A Special Ministerial Session of the GSTP Negotiating Committee was held in Geneva on December 2, 2009. Shri Anand Sharma, Hon’ble Minister for Commerce and Industry participated in the Ministerial. The Ministers adopted the modalities for tariff concessions under the Third Round of Negotiations also fixed a time-line of end-May 2010 for Participants to exchange their offers and September 30, 2010 for finalization of the schedules of concessions.

Asia Pacific Trade Agreement (APTA)

The Asia-Pacific Trade Agreement (APTA), previously named the Bangkok Agreement, signed in 1975 as an initiative of ESCAP, is a preferential tariff arrangement that aims at promoting intra-regional trade through exchange of mutually agreed concessions by member countries. APTA has six members namely Bangladesh, China, India, Republic of Korea, Lao People’s Democratic Republic and Sri Lanka. ESCAP functions as the secretariat for the Agreement.

During the Second Session of the Ministerial Council at Goa on October 26, 2007 the following important decisions were taken:

  • To launch the 4th Round of Negotiations

  • To adopt modalities for extension of negotiations in other areas such as non-tariff measures, trade facilitation, services, and investment

  • A common set of Operational Procedures for the Certificate and Verification of the Origin of Goods for APTA was approved and it was decided that the same would be implemented w.e.f. January 1, 2008; and

  • To explore the possibilities of expanding the membership of the Agreement.

To move forward the 4th Round of Negotiations, the 3rd Session of the Ministerial Council and the 35th Session of the Standing Committee were held in Seoul, Republic of Korea on December 15, 2009 and December 13 – 14, 2009 respectively. The Indian delegation was led by Shri Jyotiraditya M. Scindia, Hon’ble Minister of State for Commerce and Industry.

Bay of Bengal Initiative on Multi-Sectoral Technical and Economic Cooperation (BIMSTEC)

The initiative to establish Bangladesh-India-Sri Lanka-Thailand Economic Cooperation (BIST-EC) was taken by Thailand in 1994 to explore economic cooperation on a sub regional basis involving contiguous countries of South East & South Asia grouped around the Bay of Bengal. Myanmar was admitted in December, 1997 and the initiative was renamed as BIMST-EC. It may be mentioned that the initiative involves 3 members of SAARC (India, Bangladesh & Sri Lanka) and 2 members of ASEAN (Thailand, Myanmar). BIMST-EC is visualized as a ‘bridging link’ between two major regional groupings i.e. ASEAN and SAARC. BIMST-EC is an important element in India’s “Look East” strategy and adds a new dimension to our economic cooperation with South East Asian countries.

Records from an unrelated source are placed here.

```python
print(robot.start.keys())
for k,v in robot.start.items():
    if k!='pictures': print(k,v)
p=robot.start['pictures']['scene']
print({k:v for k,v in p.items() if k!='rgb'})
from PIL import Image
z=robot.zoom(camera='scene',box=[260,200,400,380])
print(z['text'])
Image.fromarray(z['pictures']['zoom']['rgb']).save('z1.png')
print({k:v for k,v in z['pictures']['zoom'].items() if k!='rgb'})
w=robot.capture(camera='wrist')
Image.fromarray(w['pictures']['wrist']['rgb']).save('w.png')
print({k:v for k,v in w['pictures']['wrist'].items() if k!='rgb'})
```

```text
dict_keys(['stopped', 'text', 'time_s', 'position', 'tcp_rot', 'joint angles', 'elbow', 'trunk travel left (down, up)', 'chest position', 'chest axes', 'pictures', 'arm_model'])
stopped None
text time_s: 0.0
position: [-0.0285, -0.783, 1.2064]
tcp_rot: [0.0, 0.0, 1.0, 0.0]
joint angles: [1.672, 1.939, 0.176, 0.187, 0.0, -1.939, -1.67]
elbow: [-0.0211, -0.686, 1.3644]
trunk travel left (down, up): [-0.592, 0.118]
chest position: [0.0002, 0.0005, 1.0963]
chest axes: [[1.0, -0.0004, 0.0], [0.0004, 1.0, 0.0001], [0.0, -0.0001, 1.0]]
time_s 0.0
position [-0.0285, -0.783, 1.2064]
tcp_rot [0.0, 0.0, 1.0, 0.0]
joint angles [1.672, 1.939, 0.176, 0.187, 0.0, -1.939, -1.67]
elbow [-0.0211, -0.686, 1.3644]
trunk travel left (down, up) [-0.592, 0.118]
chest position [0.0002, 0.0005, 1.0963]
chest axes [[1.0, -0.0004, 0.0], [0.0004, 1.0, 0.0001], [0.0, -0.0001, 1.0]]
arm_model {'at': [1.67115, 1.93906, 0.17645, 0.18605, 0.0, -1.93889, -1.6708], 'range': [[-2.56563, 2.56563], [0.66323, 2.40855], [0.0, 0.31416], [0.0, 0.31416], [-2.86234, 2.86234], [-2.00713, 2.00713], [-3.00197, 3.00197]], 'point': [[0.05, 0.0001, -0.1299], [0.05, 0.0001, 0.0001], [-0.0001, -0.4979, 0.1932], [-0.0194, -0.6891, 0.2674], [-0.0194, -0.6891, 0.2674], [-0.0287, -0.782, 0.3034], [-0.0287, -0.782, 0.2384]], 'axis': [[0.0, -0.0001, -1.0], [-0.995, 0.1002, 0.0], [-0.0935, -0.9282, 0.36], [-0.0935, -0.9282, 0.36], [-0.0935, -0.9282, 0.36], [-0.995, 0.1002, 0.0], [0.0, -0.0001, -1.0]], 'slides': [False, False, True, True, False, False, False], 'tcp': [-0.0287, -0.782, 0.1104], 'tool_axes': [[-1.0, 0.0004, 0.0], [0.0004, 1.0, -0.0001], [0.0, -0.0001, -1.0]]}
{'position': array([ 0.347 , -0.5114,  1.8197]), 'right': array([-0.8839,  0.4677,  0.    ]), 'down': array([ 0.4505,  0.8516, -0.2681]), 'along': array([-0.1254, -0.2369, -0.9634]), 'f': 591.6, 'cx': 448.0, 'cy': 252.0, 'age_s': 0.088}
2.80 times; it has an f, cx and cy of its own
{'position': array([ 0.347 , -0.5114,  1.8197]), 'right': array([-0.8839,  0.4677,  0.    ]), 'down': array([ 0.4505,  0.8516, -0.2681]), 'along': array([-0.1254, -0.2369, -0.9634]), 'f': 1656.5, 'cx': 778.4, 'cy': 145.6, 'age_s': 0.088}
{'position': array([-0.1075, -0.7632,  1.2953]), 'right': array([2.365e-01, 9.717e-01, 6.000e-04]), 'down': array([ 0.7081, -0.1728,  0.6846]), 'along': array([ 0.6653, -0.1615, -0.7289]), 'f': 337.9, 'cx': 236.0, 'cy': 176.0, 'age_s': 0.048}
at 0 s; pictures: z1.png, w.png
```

A Free Trade Agreement between the member states of BIMSTEC is being negotiated. The BIMSTEC Trade Negotiating Committee (TNC) has had 18 sessions of negotiations. The negotiations are spread over the areas of (i) tariff concessions on trade in goods, (ii) customs cooperation, (iii) services and (iv) investments. At the 18th meeting of the TNC parties reached agreement on the text of the Agreement on Trade in Goods as well as the text of the Rules of Origin and the Operational Certification Procedures. Negotiations continue on finalizing the schedules of concessions and on the agreements on services and investment.